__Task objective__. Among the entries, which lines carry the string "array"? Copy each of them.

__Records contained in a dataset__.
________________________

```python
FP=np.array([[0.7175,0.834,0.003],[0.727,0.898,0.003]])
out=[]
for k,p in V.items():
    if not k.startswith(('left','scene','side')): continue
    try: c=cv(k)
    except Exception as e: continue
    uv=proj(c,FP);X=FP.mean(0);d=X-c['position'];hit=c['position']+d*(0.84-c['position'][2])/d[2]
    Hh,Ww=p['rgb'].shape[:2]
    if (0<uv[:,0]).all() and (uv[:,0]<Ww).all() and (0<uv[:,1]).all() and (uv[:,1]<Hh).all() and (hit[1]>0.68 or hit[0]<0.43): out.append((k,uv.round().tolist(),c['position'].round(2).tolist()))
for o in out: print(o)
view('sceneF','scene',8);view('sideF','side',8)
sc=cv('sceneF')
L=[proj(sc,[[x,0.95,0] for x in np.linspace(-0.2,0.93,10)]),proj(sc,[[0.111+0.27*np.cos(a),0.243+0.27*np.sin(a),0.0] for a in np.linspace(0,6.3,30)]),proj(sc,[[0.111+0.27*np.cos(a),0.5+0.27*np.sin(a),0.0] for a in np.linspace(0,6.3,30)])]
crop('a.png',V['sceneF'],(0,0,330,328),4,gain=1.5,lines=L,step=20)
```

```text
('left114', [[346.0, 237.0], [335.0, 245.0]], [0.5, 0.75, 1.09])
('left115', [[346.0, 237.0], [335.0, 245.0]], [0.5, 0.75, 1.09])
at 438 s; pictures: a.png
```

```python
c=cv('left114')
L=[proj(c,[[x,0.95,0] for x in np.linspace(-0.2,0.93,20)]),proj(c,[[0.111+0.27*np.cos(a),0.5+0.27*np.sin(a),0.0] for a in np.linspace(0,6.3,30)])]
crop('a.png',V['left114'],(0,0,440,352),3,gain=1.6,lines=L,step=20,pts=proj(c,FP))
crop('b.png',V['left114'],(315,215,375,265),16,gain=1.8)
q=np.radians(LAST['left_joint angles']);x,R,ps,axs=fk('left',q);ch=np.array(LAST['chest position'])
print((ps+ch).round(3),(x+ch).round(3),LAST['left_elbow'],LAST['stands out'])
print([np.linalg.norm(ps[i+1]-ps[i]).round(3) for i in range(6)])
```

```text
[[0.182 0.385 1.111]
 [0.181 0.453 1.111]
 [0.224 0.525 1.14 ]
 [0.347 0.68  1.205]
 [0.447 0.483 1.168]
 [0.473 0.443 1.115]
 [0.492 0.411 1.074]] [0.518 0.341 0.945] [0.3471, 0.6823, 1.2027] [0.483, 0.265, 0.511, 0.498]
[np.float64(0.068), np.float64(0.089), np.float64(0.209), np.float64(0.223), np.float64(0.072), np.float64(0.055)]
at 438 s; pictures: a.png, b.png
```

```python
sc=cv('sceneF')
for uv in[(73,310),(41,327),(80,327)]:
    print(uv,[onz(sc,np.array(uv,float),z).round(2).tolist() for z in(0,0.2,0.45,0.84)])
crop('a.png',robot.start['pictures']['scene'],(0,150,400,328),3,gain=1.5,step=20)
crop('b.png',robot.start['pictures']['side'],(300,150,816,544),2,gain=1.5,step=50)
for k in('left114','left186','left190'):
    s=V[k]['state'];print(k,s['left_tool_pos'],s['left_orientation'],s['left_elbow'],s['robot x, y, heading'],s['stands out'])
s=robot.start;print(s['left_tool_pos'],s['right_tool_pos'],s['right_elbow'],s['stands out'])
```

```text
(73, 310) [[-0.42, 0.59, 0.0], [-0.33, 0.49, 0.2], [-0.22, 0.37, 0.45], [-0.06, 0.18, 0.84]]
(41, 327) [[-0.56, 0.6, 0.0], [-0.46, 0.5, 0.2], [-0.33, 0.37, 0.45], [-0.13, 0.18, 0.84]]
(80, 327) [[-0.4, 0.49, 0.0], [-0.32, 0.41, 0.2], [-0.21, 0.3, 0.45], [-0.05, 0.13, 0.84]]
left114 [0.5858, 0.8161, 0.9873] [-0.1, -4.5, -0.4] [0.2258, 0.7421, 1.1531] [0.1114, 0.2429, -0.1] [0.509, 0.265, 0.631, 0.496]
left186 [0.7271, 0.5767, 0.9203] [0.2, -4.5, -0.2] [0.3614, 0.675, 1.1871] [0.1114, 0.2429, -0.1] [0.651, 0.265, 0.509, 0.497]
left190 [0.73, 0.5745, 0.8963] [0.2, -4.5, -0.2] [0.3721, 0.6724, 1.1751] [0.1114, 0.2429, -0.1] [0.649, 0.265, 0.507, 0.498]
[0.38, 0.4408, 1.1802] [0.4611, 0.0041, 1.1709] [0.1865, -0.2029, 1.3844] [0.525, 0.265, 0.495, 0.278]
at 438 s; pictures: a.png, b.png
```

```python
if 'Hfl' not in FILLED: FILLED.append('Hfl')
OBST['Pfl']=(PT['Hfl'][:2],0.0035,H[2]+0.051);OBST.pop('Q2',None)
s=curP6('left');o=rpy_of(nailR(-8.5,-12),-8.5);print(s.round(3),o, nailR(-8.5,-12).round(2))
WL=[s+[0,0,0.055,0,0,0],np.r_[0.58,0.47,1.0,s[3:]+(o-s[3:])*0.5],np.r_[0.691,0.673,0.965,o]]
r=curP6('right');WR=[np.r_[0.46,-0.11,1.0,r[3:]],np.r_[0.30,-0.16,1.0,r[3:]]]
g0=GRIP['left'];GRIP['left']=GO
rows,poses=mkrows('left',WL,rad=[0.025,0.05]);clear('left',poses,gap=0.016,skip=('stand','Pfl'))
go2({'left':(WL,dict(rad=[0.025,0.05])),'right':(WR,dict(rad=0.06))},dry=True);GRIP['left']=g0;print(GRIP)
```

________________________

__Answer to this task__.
FP=np.array([[0.7175,0.834,0.003],[0.727,0.898,0.003]])
q=np.radians(LAST['left_joint angles']);x,R,ps,axs=fk('left',q);ch=np.array(LAST['chest position'])
    print(uv,[onz(sc,np.array(uv,float),z).round(2).tolist() for z in(0,0.2,0.45,0.84)])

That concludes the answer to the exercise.